Clinical Implications:

Visual Processing and Recognition:

The fusiform gyrus is involved in the recognition of faces and objects. Tumors in this region can potentially impact visual processing and recognition abilities, leading to visual disturbances or difficulties in identifying faces.

Seizures:

Tumors in the brain, including the fusiform gyrus, may irritate surrounding neural tissue and increase the risk of seizures. Seizures can manifest with various symptoms, depending on the area affected.

Neurological Deficits:

Depending on the size and location of the tumor, neurological deficits may occur. These deficits can include sensory disturbances, motor impairments, or language difficulties, depending on the areas of the brain affected by the tumor.

Behavioral and Cognitive Changes:

Tumors can sometimes cause changes in behavior and cognition.
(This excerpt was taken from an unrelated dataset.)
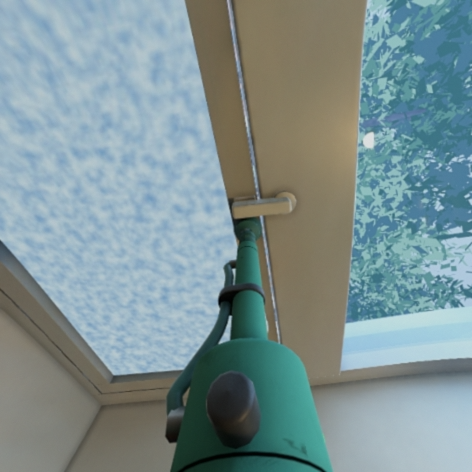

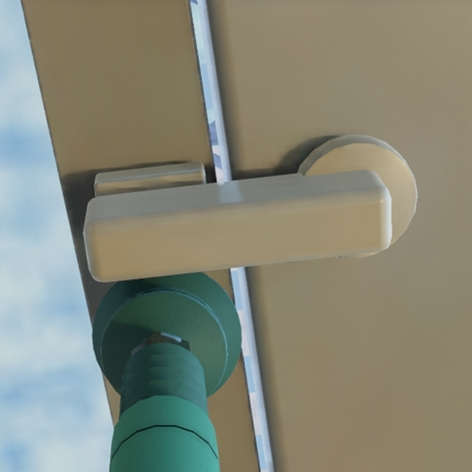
This may include alterations in mood, personality, or cognitive functions such as memory and attention.

Diagnosis and Treatment:

Imaging Studies:

Magnetic Resonance Imaging (MRI) is typically used to visualize and locate brain tumors, including those in the fusiform gyrus. It provides detailed images of the brain structures and helps in planning treatment. Biopsy:

A biopsy may be performed to determine the type of tumor and its characteristics. This information is crucial for planning an appropriate treatment strategy.

Treatment Options:

Treatment options for fusiform gyrus tumors may include surgery, radiation therapy, and chemotherapy, depending on the type of tumor, its size, and its location. The goal is often to remove or reduce the tumor while preserving neurological function.

Monitoring and Follow-Up:

Regular monitoring is essential to assess the tumor's response to treatment and to manage potential complications. Follow-up imaging studies and clinical evaluations help track the patient's progress. It's important to note that the specific impact of a tumor in the fusiform gyrus can vary widely from person to person. The prognosis and outcomes depend on factors such as the type of tumor, its stage, and the individual patient's overall health.
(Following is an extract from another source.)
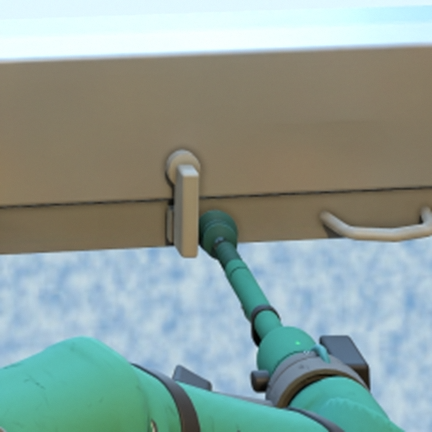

A patient with paroxysmal aphasia evoked by ictal epileptiform discharges localized to the left fusiform gyrus, where a small brain tumor existed. The intracranial EEG recordings during other seizures demonstrated a close functional link between the left fusiform gyrus and Wernicke's area. The patient also showed transient aphasia with electrical stimulation of the left fusiform gyrus ²⁾.

Operations on tumors of the posteromedial temporal region, that is, on those arising from the fusiform gyrus, are challenging to perform because of the deep-seated location of these tumors between critical cisternal neurovascular structures and the adjacent temporal and occipital cortexes.

Tumors of the fusiform gyrus generated a superior (and lateral) shift; consequently, a subtemporal approach is recommended to avoid white matter injury ³⁾.